FORM, DENOMINATION AND REGISTRATION

    The notes will be evidenced by a global security initially deposited with
DTC, and registered in the name of Cede & Co. as DTC's nominee. The global
security will be deposited upon issuance with the

                                       62
<PAGE>
trustee as custodian for DTC, in New York, New York, and registered in the name
of DTC or its nominee, in each case for credit to an account of a direct or
indirect participant in DTC, as described below.

    Transfers of beneficial interests in the global security will be subject to
the applicable rules and procedures of DTC and its direct and indirect
participants, which may change from time to time.

    Except as set forth below, the global security may be transferred, in whole
and not in part, only to another nominee of DTC or to a successor of DTC or its
nominee.

    THE DESCRIPTIONS OF THE OPERATIONS AND PROCEDURES OF DTC THAT FOLLOW ARE
PROVIDED SOLELY AS A MATTER OF CONVENIENCE. THESE OPERATIONS AND PROCEDURES ARE
SOLELY WITHIN THE CONTROL OF DTC AND ARE SUBJECT TO CHANGES BY THEM FROM TIME TO
TIME. IBASIS TAKES NO RESPONSIBILITY FOR THESE OPERATIONS AND PROCEDURES AND
URGES INVESTORS TO CONTACT DTC OR ITS PARTICIPANTS DIRECTLY TO DISCUSS THESE
MATTERS.

    Institutions that have accounts with DTC or its nominees (called
"participants") may own a beneficial interest in a global note. Persons that are
not participants may beneficially own interests in the global security held by
DTC only through participants or banks, brokers, dealers, trust companies and
other parties that clear through or maintain a custodial relationship with a
participant, either directly or indirectly ("indirect participants").

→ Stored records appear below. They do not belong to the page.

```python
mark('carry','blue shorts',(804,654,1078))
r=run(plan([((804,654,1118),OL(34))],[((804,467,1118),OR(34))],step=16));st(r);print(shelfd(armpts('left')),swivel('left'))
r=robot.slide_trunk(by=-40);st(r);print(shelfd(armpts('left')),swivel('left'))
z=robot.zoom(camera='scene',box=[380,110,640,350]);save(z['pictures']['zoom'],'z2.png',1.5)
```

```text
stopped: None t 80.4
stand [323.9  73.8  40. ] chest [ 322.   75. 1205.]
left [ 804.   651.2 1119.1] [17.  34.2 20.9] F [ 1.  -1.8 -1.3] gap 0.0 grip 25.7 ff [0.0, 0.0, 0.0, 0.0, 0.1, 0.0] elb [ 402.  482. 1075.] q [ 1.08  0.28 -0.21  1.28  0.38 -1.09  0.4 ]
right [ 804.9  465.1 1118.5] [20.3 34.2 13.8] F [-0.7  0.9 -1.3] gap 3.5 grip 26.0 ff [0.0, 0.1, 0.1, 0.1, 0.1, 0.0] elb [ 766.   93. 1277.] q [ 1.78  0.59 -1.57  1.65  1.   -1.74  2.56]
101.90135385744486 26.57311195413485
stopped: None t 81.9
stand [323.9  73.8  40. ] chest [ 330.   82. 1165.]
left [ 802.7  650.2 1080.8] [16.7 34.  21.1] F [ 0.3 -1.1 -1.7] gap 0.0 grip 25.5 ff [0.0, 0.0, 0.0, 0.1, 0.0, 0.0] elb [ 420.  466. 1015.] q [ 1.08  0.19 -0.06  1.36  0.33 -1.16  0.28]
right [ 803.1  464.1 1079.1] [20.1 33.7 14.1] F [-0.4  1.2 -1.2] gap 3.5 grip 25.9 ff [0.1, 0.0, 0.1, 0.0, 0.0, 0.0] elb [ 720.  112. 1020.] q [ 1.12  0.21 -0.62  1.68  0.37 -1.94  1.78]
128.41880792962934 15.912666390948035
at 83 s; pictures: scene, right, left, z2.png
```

So long as
Cede, as the nominee of DTC, is the registered owner of the global security,
Cede will be considered the sole holder of the global security for all purposes.
Except as provided below, owners of beneficial interests in the global security
will not:

    - be entitled to have certain certificates registered in their names;

    - be entitled to receive physical delivery of certificates in definitive
      form; or

    - be considered the registered holders thereof.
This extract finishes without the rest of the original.